Afferent connections to the lateral hypothalamus: A horseradish peroxidase study in the rat

Horseradish peroxidase, 13% Sigma Type VI, was administered iontophoretically to the mid lateral hypothalamus (LH) of male hooded rats. Animals were perfused intracardially on the following day and brains were removed and sliced in the coronal or sagittal planes into 30–50 μm sections. Sections were processed with DAB and BDH for the brown and blue reaction products and later examined by bright and dark field microscopy for the presence and location of retrogradely labeled neurons.

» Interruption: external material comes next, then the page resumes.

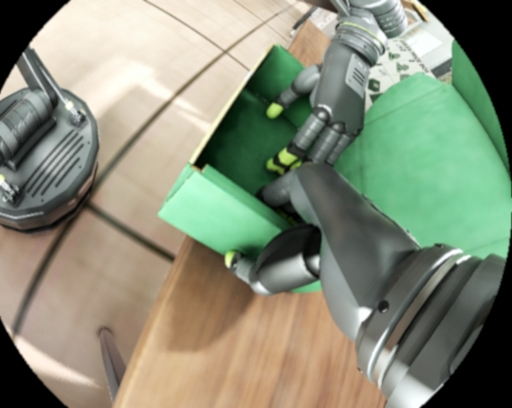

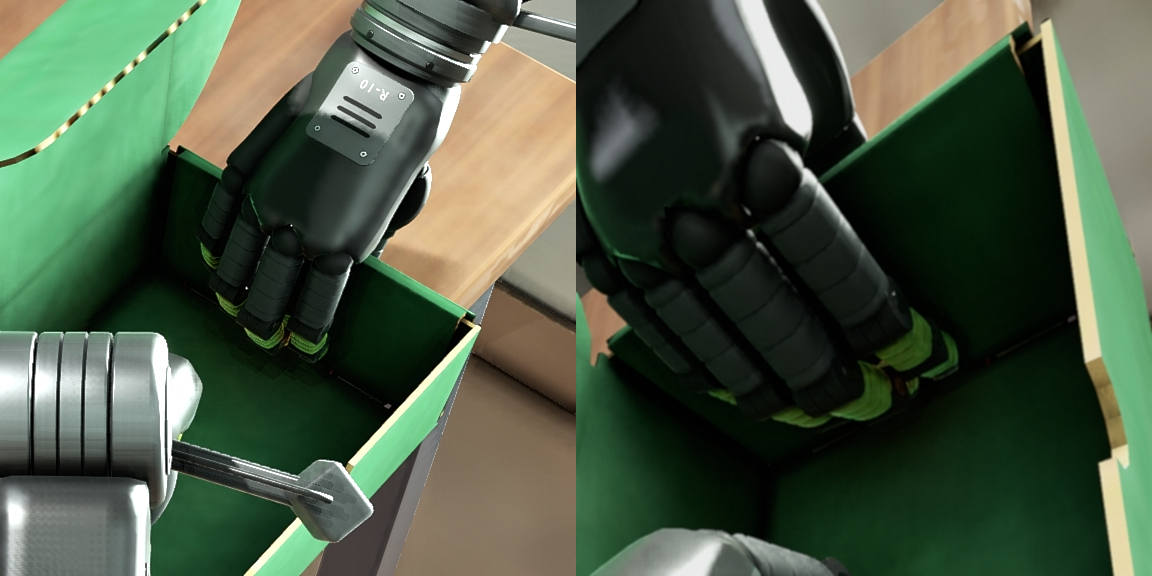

Results indicate that a significant number of afferent connections to the LH originate in the olfactory and accumbens nuclei, pyriform cortex, olfactory tracts, magnocellular and medial preoptic and anterior hypothalamic regions, stria terminalis, stria hypothalamic tract, diagonal tract of Broca, caudate-putamen and globus pallidus, internal capsule, lateral septal nuclei, lateral preoptic area and anterior medial forebrain bundle, the various amygdaloid nuclei, zona incerta, perifornical region, dorsal and ventral medial hypothalamic areas, supraoptic, paraventricular and periventricular nuclei, posterior hypothalamus and medial forebrain bundle, ventral thalamic nuclei, the fields of Forel, arcuate and mammillary nuclei, adjacent to the fasciculus retroflexus, in the ventral tegmental area of Tsai, interpeduncular nucleus, substantia nigra, mesencephalic reticular formation, periaqueductal gray, locus coeruleus and parabrachial region. Results are discussed in terms of previous anatomical and neurophysiological data, probable pathways, and the function of LH neurons.     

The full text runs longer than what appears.